Apple is set to bolster its dividend by more than half according to analysts polled by Bloomberg. This would give investors one of the highest yields in the US technology industry. Apple’s quarterly dividend will likely to increase 56 percent to $4.14 per share with an annual payout of $15.7 billion.
The resulting yield of 3.7 percent would be higher than 86 percent of firms from the Standard & Poor’s 500 index paying dividends. Apple could get the funds for the payout from its existing cash flow without using profit from overseas that could be subject to additional taxes.
CEO Tim Cook reinstated a dividend last year and announced a $10 billion buyback. He is pressured to a payout with Apple’s $137.1 billion in cash and investments.
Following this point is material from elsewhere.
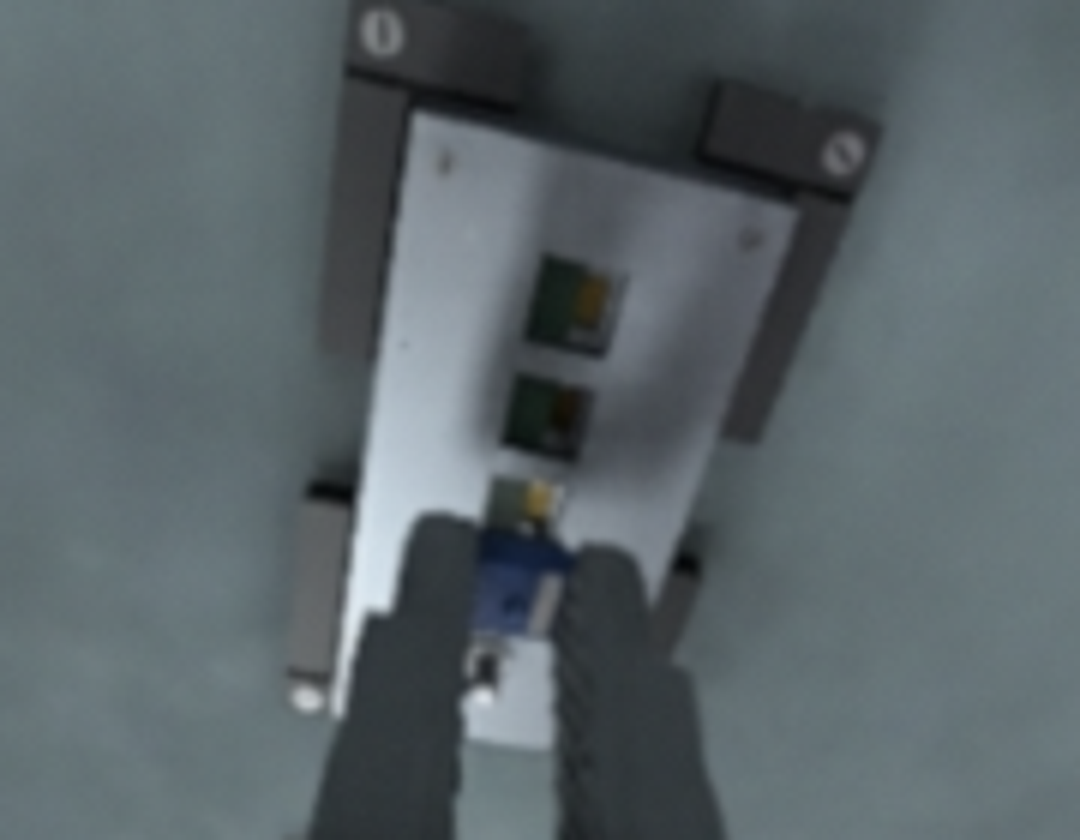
Investors, such as David Einhorn’s Greenlight Capital, want more money as the company’s growth slows down and competition intensifies.
Apple increased less than 1 percent to $446.45. Since March 15, the stock fell 37 percent from its peak on September 19. The Standard & Poor’s 500 index increased 6.8 percent during the same period.
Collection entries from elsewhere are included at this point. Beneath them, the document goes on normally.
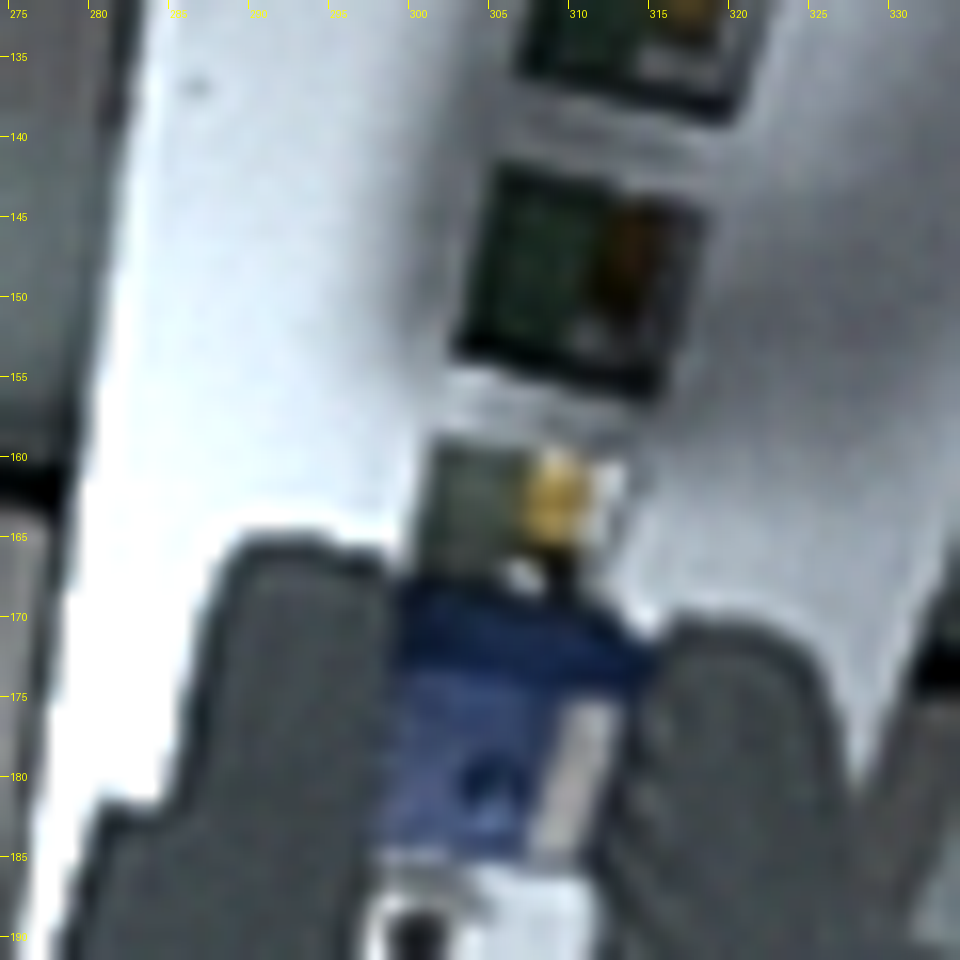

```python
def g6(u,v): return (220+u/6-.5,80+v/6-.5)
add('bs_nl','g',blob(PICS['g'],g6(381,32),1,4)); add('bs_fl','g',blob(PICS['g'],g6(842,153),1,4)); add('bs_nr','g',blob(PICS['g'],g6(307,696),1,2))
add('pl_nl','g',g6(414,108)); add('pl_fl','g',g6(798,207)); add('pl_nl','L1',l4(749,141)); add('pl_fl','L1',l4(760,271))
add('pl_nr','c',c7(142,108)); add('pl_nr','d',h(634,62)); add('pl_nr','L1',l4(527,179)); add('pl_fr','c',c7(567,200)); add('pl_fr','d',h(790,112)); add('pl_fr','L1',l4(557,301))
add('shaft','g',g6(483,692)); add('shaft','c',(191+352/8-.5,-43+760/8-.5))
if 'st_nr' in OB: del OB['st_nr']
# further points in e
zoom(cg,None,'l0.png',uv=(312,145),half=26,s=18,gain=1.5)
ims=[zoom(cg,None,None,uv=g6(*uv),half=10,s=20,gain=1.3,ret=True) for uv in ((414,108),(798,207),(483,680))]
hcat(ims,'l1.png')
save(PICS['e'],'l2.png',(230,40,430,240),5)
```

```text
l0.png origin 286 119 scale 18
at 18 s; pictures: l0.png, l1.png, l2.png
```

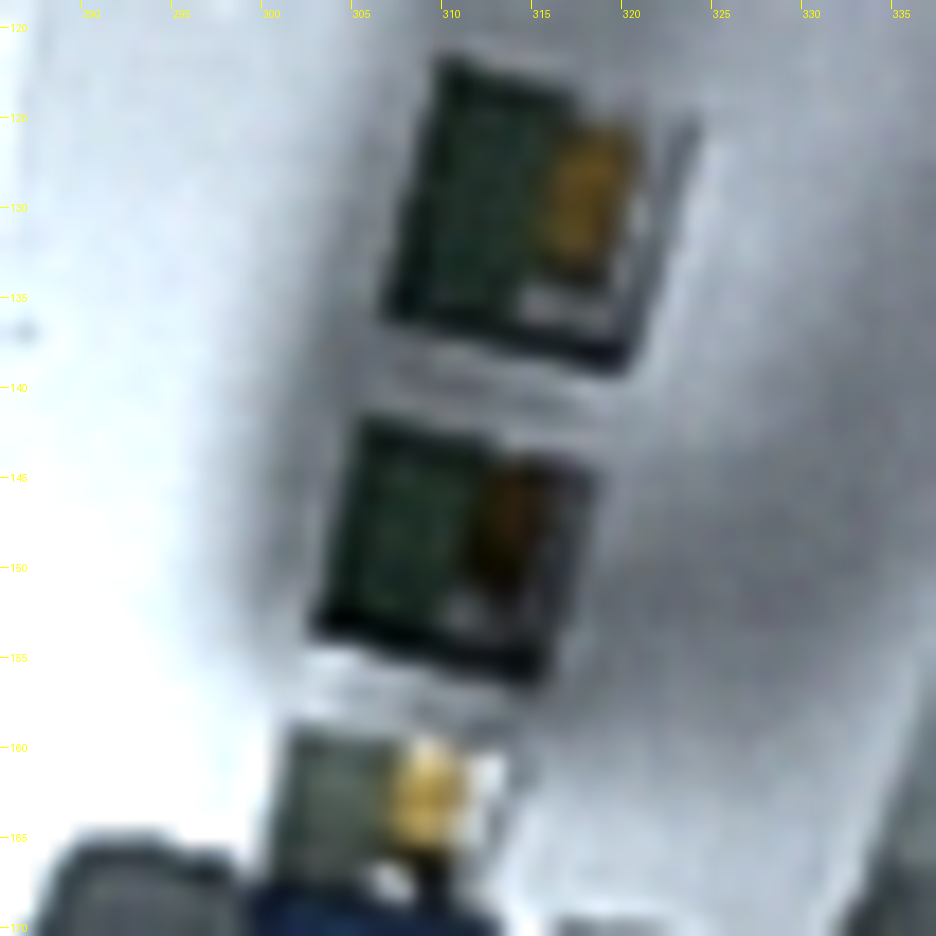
Companies usually announce dividend changes once a year. This led to speculations regarding Cook’s plans as Apple nears the anniversary of last year’s announcement, which was made March 19, 2012. Cook reinstated dividends after 17 years, which broke a pattern made by co-founder Steve Jobs, who wanted to preserve capital.
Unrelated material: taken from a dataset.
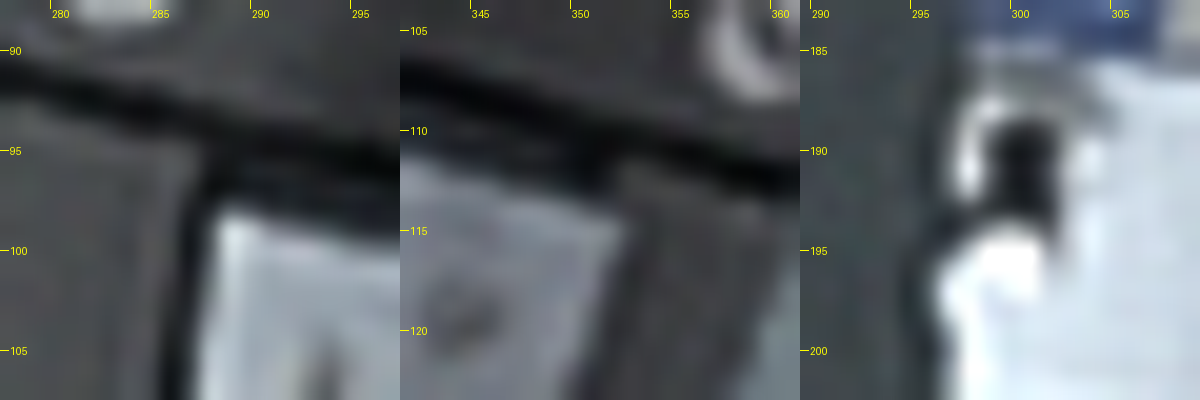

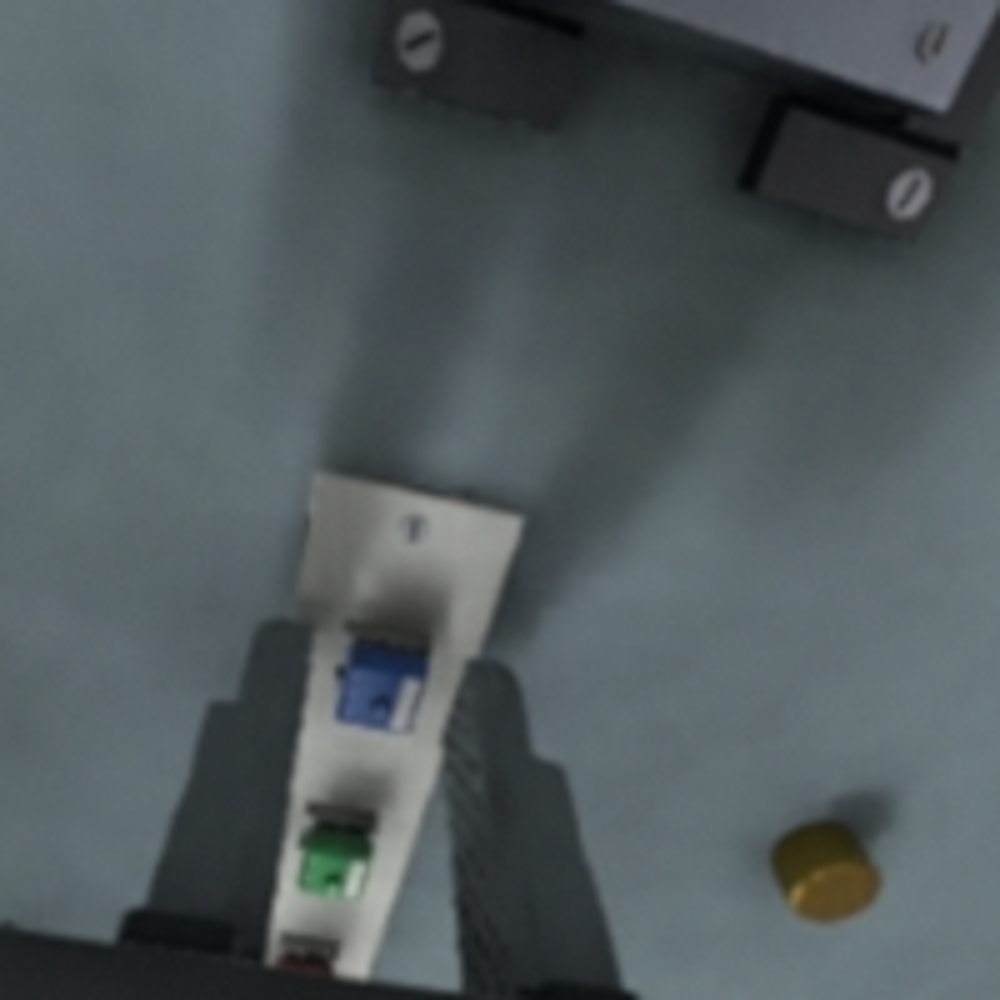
Speculations about Apple’s dividend from analysts polled by Bloomberg ranged from $3.31 to $5.30 per share. The company said that it is currently in talks about how to handle the cash and considering a higher dividend or buybacks.
Apple could add around $40 billion to $42 billion to its cash balance in 2013. Analysts still rate Apple a buy. The technology giant will generate around $15 billion of its cash balance in the United States, which means it can pay out the dividends without getting taxes from bringing cash back from outside the US.